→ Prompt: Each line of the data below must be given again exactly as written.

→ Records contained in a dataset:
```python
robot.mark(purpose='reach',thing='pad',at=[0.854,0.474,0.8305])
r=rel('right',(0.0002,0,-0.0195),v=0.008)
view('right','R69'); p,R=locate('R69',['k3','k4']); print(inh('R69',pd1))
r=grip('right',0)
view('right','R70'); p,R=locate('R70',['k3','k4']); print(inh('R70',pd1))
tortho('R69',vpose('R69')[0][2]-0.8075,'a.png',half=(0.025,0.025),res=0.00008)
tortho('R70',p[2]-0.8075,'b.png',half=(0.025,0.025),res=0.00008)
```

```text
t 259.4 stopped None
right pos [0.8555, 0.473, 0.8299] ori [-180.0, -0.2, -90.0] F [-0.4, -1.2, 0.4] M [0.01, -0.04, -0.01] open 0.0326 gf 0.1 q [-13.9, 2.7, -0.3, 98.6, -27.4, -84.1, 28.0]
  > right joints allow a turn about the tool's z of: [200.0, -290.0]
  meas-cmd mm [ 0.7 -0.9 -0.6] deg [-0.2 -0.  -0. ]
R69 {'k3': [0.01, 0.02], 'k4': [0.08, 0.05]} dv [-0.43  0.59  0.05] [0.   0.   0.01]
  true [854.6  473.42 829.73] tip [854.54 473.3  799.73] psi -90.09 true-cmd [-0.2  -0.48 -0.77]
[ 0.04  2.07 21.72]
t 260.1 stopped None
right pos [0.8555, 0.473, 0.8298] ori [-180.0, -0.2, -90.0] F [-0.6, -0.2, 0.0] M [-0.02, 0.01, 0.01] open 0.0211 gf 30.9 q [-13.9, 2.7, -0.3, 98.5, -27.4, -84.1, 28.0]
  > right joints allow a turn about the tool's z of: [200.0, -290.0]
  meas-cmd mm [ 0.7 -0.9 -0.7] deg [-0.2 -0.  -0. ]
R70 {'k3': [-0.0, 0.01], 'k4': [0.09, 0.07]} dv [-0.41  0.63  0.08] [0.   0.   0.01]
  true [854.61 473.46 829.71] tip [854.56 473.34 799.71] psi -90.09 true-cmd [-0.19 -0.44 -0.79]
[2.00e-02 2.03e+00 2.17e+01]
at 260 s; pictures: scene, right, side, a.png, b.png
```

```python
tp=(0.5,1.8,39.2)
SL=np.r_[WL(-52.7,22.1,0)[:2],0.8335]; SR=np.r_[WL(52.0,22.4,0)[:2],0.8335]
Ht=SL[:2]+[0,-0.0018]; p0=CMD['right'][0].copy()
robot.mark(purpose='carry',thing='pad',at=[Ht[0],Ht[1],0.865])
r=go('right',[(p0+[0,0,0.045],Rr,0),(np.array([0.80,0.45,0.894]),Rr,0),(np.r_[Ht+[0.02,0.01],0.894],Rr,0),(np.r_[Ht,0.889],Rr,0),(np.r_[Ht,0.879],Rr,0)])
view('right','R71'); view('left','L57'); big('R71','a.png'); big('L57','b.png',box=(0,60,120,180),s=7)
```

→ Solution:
```python
robot.mark(purpose='reach',thing='pad',at=[0.854,0.474,0.8305])
r=rel('right',(0.0002,0,-0.0195),v=0.008)
view('right','R69'); p,R=locate('R69',['k3','k4']); print(inh('R69',pd1))
r=grip('right',0)
view('right','R70'); p,R=locate('R70',['k3','k4']); print(inh('R70',pd1))
tortho('R69',vpose('R69')[0][2]-0.8075,'a.png',half=(0.025,0.025),res=0.00008)
tortho('R70',p[2]-0.8075,'b.png',half=(0.025,0.025),res=0.00008)
```

```text
t 259.4 stopped None
right pos [0.8555, 0.473, 0.8299] ori [-180.0, -0.2, -90.0] F [-0.4, -1.2, 0.4] M [0.01, -0.04, -0.01] open 0.0326 gf 0.1 q [-13.9, 2.7, -0.3, 98.6, -27.4, -84.1, 28.0]
  > right joints allow a turn about the tool's z of: [200.0, -290.0]
  meas-cmd mm [ 0.7 -0.9 -0.6] deg [-0.2 -0.  -0. ]
R69 {'k3': [0.01, 0.02], 'k4': [0.08, 0.05]} dv [-0.43  0.59  0.05] [0.   0.   0.01]
  true [854.6  473.42 829.73] tip [854.54 473.3  799.73] psi -90.09 true-cmd [-0.2  -0.48 -0.77]
[ 0.04  2.07 21.72]
t 260.1 stopped None
right pos [0.8555, 0.473, 0.8298] ori [-180.0, -0.2, -90.0] F [-0.6, -0.2, 0.0] M [-0.02, 0.01, 0.01] open 0.0211 gf 30.9 q [-13.9, 2.7, -0.3, 98.5, -27.4, -84.1, 28.0]
  > right joints allow a turn about the tool's z of: [200.0, -290.0]
  meas-cmd mm [ 0.7 -0.9 -0.7] deg [-0.2 -0.  -0. ]
R70 {'k3': [-0.0, 0.01], 'k4': [0.09, 0.07]} dv [-0.41  0.63  0.08] [0.   0.   0.01]
  true [854.61 473.46 829.71] tip [854.56 473.34 799.71] psi -90.09 true-cmd [-0.19 -0.44 -0.79]
[2.00e-02 2.03e+00 2.17e+01]
at 260 s; pictures: scene, right, side, a.png, b.png
```

```python
tp=(0.5,1.8,39.2)
SL=np.r_[WL(-52.7,22.1,0)[:2],0.8335]; SR=np.r_[WL(52.0,22.4,0)[:2],0.8335]
Ht=SL[:2]+[0,-0.0018]; p0=CMD['right'][0].copy()
robot.mark(purpose='carry',thing='pad',at=[Ht[0],Ht[1],0.865])
r=go('right',[(p0+[0,0,0.045],Rr,0),(np.array([0.80,0.45,0.894]),Rr,0),(np.r_[Ht+[0.02,0.01],0.894],Rr,0),(np.r_[Ht,0.889],Rr,0),(np.r_[Ht,0.879],Rr,0)])
view('right','R71'); view('left','L57'); big('R71','a.png'); big('L57','b.png',box=(0,60,120,180),s=7)
```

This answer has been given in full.